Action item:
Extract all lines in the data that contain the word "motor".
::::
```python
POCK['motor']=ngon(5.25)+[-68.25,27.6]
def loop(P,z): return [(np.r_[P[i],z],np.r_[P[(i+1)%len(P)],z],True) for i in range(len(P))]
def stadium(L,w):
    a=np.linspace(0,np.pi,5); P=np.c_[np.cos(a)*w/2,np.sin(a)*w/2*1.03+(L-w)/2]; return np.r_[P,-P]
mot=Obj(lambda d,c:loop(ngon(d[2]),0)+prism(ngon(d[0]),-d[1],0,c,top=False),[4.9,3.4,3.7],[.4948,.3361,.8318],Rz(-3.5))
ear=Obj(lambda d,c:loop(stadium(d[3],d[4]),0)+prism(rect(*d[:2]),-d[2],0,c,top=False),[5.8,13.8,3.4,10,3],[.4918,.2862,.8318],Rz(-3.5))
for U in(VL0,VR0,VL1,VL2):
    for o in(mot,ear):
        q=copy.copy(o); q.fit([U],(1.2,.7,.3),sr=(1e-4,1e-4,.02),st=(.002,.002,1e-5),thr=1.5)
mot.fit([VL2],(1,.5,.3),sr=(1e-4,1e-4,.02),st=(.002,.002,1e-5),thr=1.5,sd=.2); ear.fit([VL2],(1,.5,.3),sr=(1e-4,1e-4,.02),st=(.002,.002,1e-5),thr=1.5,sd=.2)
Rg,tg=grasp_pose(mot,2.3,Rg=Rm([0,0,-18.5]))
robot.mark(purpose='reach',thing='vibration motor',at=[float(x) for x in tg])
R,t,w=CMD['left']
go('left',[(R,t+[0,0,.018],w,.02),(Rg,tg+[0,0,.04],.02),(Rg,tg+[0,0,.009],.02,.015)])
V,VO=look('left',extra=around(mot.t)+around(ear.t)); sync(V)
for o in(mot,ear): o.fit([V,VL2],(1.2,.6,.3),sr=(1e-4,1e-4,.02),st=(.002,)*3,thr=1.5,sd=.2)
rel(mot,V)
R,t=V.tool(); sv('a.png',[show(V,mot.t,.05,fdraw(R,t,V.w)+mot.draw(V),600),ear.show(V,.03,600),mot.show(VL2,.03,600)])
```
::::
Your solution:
POCK['motor']=ngon(5.25)+[-68.25,27.6]
robot.mark(purpose='reach',thing='vibration motor',at=[float(x) for x in tg])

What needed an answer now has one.